Walker breakdown with a twist: Dynamics of multilayer domain walls and skyrmions driven by spin-orbit torque

TL;DR

This paper investigates the current-driven dynamics of multilayer domain walls and skyrmions, revealing a Walker breakdown-like phenomenon caused by spin-orbit torque, with implications for magnetic device performance.

Contribution

It introduces an analytical model and micromagnetic simulations to explain complex precessional dynamics and Walker breakdown in multilayer magnetic systems with spin-orbit torque.

Findings

Walker breakdown-like phenomenon observed at typical velocities of tens of m/s

Precessional frequencies reach gigahertz regime leading to oscillatory motion

Analytical model qualitatively matches micromagnetic simulation results

Abstract

Current-induced dynamics of twisted domain walls and skyrmions in ferromagnetic perpendicularly magnetized multilayers is studied through three-dimensional micromagnetic simulations and analytical modeling.
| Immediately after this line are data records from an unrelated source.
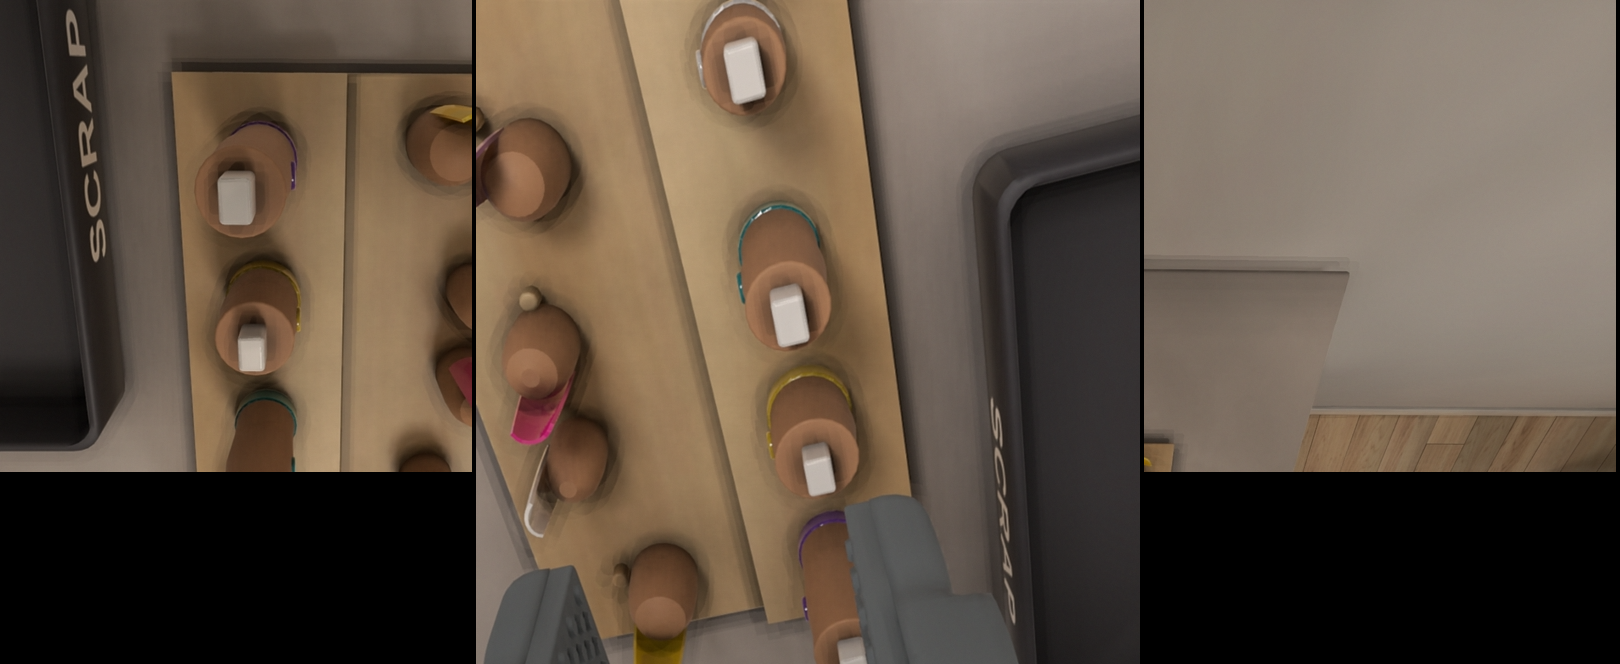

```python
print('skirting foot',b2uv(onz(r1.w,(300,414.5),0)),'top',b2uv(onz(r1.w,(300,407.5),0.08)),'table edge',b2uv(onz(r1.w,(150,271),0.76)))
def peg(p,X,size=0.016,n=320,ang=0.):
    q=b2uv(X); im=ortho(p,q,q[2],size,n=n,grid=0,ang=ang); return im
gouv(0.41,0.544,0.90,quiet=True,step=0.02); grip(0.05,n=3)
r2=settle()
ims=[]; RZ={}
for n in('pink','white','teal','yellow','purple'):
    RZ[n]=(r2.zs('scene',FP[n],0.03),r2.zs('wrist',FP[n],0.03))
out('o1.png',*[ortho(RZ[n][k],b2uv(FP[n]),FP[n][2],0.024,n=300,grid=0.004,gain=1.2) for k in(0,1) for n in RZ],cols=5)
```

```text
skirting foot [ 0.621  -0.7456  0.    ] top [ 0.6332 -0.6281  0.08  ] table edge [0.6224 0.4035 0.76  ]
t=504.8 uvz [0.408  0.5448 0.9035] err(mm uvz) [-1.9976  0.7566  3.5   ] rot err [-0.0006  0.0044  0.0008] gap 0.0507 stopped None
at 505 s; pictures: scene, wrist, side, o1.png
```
It is shown that such systems generally exhibit a Walker breakdown-like phenomenon in the presence of current-induced damping-like spin-orbit torque. Above a critical current threshold, corresponding to typical velocities of the order tens of m/s, domain walls in some layers start to precess with frequencies in the gigahertz regime, which leads to oscillatory motion and a significant drop in mobility. This phenomenon originates from complex stray field interactions and occurs for a wide range of multilayer materials and structures that include at least three ferromagnetic layers and finite Dzyaloshinskii-Moriya interaction. An analytical model is developed to describe the precessional dynamics in multilayers with surface-volume stray field interactions, yielding qualitative agreement with micromagnetic simulations.